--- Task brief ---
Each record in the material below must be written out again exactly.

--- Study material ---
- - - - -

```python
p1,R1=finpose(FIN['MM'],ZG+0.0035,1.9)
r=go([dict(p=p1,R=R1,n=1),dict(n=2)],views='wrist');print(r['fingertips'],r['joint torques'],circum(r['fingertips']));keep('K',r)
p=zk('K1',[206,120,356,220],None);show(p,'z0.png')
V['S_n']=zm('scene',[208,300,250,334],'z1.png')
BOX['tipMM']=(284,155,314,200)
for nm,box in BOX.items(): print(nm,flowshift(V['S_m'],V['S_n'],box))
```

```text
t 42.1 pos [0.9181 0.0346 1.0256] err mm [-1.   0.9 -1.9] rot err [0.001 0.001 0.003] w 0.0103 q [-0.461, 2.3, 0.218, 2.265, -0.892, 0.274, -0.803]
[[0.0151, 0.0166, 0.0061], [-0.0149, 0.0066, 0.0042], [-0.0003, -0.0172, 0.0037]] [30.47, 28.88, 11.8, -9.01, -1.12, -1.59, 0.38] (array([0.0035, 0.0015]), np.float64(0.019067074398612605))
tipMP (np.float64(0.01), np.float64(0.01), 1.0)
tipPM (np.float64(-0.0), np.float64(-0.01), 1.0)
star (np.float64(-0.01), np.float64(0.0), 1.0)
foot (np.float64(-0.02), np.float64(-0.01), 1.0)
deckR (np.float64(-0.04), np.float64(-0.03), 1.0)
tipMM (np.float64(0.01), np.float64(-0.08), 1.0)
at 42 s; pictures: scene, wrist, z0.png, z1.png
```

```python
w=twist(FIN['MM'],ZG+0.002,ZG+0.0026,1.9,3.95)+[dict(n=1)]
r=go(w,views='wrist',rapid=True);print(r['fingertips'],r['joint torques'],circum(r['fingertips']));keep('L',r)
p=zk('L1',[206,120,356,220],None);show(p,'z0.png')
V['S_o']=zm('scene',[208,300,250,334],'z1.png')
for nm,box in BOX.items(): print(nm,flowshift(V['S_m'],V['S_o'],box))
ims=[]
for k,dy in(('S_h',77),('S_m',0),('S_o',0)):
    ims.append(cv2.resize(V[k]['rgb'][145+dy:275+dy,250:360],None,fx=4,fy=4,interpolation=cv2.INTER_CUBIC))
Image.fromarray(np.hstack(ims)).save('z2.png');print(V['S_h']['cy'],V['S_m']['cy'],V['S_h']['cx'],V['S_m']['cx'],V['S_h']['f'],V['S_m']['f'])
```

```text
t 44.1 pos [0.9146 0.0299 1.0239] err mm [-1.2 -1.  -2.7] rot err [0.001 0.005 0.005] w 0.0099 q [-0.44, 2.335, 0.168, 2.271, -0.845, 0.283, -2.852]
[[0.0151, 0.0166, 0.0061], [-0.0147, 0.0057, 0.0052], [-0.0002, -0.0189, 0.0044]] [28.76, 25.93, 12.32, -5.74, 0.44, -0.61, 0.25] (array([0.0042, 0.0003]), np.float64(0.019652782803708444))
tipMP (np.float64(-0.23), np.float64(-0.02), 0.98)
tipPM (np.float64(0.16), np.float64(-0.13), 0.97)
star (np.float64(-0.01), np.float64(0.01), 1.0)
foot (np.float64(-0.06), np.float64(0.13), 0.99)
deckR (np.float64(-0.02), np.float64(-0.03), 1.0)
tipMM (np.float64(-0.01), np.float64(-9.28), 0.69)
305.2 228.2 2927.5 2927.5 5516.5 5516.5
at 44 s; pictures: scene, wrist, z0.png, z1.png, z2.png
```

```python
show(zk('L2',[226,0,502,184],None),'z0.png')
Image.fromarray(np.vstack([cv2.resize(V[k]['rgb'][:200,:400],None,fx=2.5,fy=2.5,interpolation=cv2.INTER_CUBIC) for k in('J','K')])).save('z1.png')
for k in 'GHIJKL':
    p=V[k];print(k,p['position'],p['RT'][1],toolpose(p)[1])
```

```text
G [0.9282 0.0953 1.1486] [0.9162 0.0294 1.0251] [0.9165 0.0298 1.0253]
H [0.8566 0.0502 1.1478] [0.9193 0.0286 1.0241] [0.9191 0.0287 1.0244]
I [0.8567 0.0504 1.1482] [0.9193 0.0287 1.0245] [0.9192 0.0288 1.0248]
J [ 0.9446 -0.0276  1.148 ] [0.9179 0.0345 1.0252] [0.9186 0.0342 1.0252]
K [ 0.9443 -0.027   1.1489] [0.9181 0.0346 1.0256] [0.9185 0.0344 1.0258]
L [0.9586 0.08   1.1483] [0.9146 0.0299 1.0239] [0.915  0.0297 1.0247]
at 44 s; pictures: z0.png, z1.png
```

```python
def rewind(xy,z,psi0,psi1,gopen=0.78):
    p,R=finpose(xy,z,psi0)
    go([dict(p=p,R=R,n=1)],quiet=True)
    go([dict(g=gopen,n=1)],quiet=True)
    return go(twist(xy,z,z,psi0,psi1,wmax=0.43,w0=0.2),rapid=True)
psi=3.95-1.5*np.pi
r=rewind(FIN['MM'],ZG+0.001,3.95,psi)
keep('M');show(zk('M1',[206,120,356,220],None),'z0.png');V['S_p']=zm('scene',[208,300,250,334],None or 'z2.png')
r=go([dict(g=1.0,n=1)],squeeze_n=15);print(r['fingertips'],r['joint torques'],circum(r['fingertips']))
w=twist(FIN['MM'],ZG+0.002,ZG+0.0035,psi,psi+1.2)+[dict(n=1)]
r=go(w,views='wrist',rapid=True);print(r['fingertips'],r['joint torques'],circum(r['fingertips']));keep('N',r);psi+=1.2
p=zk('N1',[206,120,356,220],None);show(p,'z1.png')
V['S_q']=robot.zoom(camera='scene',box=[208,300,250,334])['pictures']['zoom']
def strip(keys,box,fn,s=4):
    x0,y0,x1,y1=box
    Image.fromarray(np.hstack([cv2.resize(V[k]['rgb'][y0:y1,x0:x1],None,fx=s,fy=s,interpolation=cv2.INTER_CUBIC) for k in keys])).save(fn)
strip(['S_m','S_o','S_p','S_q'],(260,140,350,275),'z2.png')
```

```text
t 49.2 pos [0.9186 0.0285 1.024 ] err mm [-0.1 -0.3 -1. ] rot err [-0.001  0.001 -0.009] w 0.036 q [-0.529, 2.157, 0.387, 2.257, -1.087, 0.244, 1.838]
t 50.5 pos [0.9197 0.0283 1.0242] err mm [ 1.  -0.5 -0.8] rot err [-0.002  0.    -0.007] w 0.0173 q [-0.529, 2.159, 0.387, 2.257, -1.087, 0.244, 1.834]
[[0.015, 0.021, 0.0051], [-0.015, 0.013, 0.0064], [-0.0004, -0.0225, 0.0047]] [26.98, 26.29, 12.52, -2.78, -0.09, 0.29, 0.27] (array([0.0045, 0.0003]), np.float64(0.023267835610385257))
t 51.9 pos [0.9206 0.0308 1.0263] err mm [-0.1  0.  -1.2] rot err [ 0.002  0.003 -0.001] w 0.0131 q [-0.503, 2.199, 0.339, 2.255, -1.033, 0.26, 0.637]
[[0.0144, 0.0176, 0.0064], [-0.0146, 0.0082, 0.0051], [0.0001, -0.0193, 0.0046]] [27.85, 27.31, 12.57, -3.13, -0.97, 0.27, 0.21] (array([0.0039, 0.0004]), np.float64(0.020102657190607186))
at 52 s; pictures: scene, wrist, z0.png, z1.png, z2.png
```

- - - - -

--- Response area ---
```python
p1,R1=finpose(FIN['MM'],ZG+0.0035,1.9)
r=go([dict(p=p1,R=R1,n=1),dict(n=2)],views='wrist');print(r['fingertips'],r['joint torques'],circum(r['fingertips']));keep('K',r)
p=zk('K1',[206,120,356,220],None);show(p,'z0.png')
V['S_n']=zm('scene',[208,300,250,334],'z1.png')
BOX['tipMM']=(284,155,314,200)
for nm,box in BOX.items(): print(nm,flowshift(V['S_m'],V['S_n'],box))
```

```text
t 42.1 pos [0.9181 0.0346 1.0256] err mm [-1.   0.9 -1.9] rot err [0.001 0.001 0.003] w 0.0103 q [-0.461, 2.3, 0.218, 2.265, -0.892, 0.274, -0.803]
[[0.0151, 0.0166, 0.0061], [-0.0149, 0.0066, 0.0042], [-0.0003, -0.0172, 0.0037]] [30.47, 28.88, 11.8, -9.01, -1.12, -1.59, 0.38] (array([0.0035, 0.0015]), np.float64(0.019067074398612605))
tipMP (np.float64(0.01), np.float64(0.01), 1.0)
tipPM (np.float64(-0.0), np.float64(-0.01), 1.0)
star (np.float64(-0.01), np.float64(0.0), 1.0)
foot (np.float64(-0.02), np.float64(-0.01), 1.0)
deckR (np.float64(-0.04), np.float64(-0.03), 1.0)
tipMM (np.float64(0.01), np.float64(-0.08), 1.0)
at 42 s; pictures: scene, wrist, z0.png, z1.png
```

```python
w=twist(FIN['MM'],ZG+0.002,ZG+0.0026,1.9,3.95)+[dict(n=1)]
r=go(w,views='wrist',rapid=True);print(r['fingertips'],r['joint torques'],circum(r['fingertips']));keep('L',r)
p=zk('L1',[206,120,356,220],None);show(p,'z0.png')
V['S_o']=zm('scene',[208,300,250,334],'z1.png')
for nm,box in BOX.items(): print(nm,flowshift(V['S_m'],V['S_o'],box))
ims=[]
for k,dy in(('S_h',77),('S_m',0),('S_o',0)):
    ims.append(cv2.resize(V[k]['rgb'][145+dy:275+dy,250:360],None,fx=4,fy=4,interpolation=cv2.INTER_CUBIC))
Image.fromarray(np.hstack(ims)).save('z2.png');print(V['S_h']['cy'],V['S_m']['cy'],V['S_h']['cx'],V['S_m']['cx'],V['S_h']['f'],V['S_m']['f'])
```

```text
t 44.1 pos [0.9146 0.0299 1.0239] err mm [-1.2 -1.  -2.7] rot err [0.001 0.005 0.005] w 0.0099 q [-0.44, 2.335, 0.168, 2.271, -0.845, 0.283, -2.852]
[[0.0151, 0.0166, 0.0061], [-0.0147, 0.0057, 0.0052], [-0.0002, -0.0189, 0.0044]] [28.76, 25.93, 12.32, -5.74, 0.44, -0.61, 0.25] (array([0.0042, 0.0003]), np.float64(0.019652782803708444))
tipMP (np.float64(-0.23), np.float64(-0.02), 0.98)
tipPM (np.float64(0.16), np.float64(-0.13), 0.97)
star (np.float64(-0.01), np.float64(0.01), 1.0)
foot (np.float64(-0.06), np.float64(0.13), 0.99)
deckR (np.float64(-0.02), np.float64(-0.03), 1.0)
tipMM (np.float64(-0.01), np.float64(-9.28), 0.69)
305.2 228.2 2927.5 2927.5 5516.5 5516.5
at 44 s; pictures: scene, wrist, z0.png, z1.png, z2.png
```

```python
show(zk('L2',[226,0,502,184],None),'z0.png')
Image.fromarray(np.vstack([cv2.resize(V[k]['rgb'][:200,:400],None,fx=2.5,fy=2.5,interpolation=cv2.INTER_CUBIC) for k in('J','K')])).save('z1.png')
for k in 'GHIJKL':
    p=V[k];print(k,p['position'],p['RT'][1],toolpose(p)[1])
```

```text
G [0.9282 0.0953 1.1486] [0.9162 0.0294 1.0251] [0.9165 0.0298 1.0253]
H [0.8566 0.0502 1.1478] [0.9193 0.0286 1.0241] [0.9191 0.0287 1.0244]
I [0.8567 0.0504 1.1482] [0.9193 0.0287 1.0245] [0.9192 0.0288 1.0248]
J [ 0.9446 -0.0276  1.148 ] [0.9179 0.0345 1.0252] [0.9186 0.0342 1.0252]
K [ 0.9443 -0.027   1.1489] [0.9181 0.0346 1.0256] [0.9185 0.0344 1.0258]
L [0.9586 0.08   1.1483] [0.9146 0.0299 1.0239] [0.915  0.0297 1.0247]
at 44 s; pictures: z0.png, z1.png
```

```python
def rewind(xy,z,psi0,psi1,gopen=0.78):
    p,R=finpose(xy,z,psi0)
    go([dict(p=p,R=R,n=1)],quiet=True)
    go([dict(g=gopen,n=1)],quiet=True)
    return go(twist(xy,z,z,psi0,psi1,wmax=0.43,w0=0.2),rapid=True)
psi=3.95-1.5*np.pi
r=rewind(FIN['MM'],ZG+0.001,3.95,psi)
keep('M');show(zk('M1',[206,120,356,220],None),'z0.png');V['S_p']=zm('scene',[208,300,250,334],None or 'z2.png')
r=go([dict(g=1.0,n=1)],squeeze_n=15);print(r['fingertips'],r['joint torques'],circum(r['fingertips']))
w=twist(FIN['MM'],ZG+0.002,ZG+0.0035,psi,psi+1.2)+[dict(n=1)]
r=go(w,views='wrist',rapid=True);print(r['fingertips'],r['joint torques'],circum(r['fingertips']));keep('N',r);psi+=1.2
p=zk('N1',[206,120,356,220],None);show(p,'z1.png')
V['S_q']=robot.zoom(camera='scene',box=[208,300,250,334])['pictures']['zoom']
def strip(keys,box,fn,s=4):
    x0,y0,x1,y1=box
    Image.fromarray(np.hstack([cv2.resize(V[k]['rgb'][y0:y1,x0:x1],None,fx=s,fy=s,interpolation=cv2.INTER_CUBIC) for k in keys])).save(fn)
strip(['S_m','S_o','S_p','S_q'],(260,140,350,275),'z2.png')
```

```text
t 49.2 pos [0.9186 0.0285 1.024 ] err mm [-0.1 -0.3 -1. ] rot err [-0.001  0.001 -0.009] w 0.036 q [-0.529, 2.157, 0.387, 2.257, -1.087, 0.244, 1.838]
t 50.5 pos [0.9197 0.0283 1.0242] err mm [ 1.  -0.5 -0.8] rot err [-0.002  0.    -0.007] w 0.0173 q [-0.529, 2.159, 0.387, 2.257, -1.087, 0.244, 1.834]
[[0.015, 0.021, 0.0051], [-0.015, 0.013, 0.0064], [-0.0004, -0.0225, 0.0047]] [26.98, 26.29, 12.52, -2.78, -0.09, 0.29, 0.27] (array([0.0045, 0.0003]), np.float64(0.023267835610385257))
t 51.9 pos [0.9206 0.0308 1.0263] err mm [-0.1  0.  -1.2] rot err [ 0.002  0.003 -0.001] w 0.0131 q [-0.503, 2.199, 0.339, 2.255, -1.033, 0.26, 0.637]
[[0.0144, 0.0176, 0.0064], [-0.0146, 0.0082, 0.0051], [0.0001, -0.0193, 0.0046]] [27.85, 27.31, 12.57, -3.13, -0.97, 0.27, 0.21] (array([0.0039, 0.0004]), np.float64(0.020102657190607186))
at 52 s; pictures: scene, wrist, z0.png, z1.png, z2.png
```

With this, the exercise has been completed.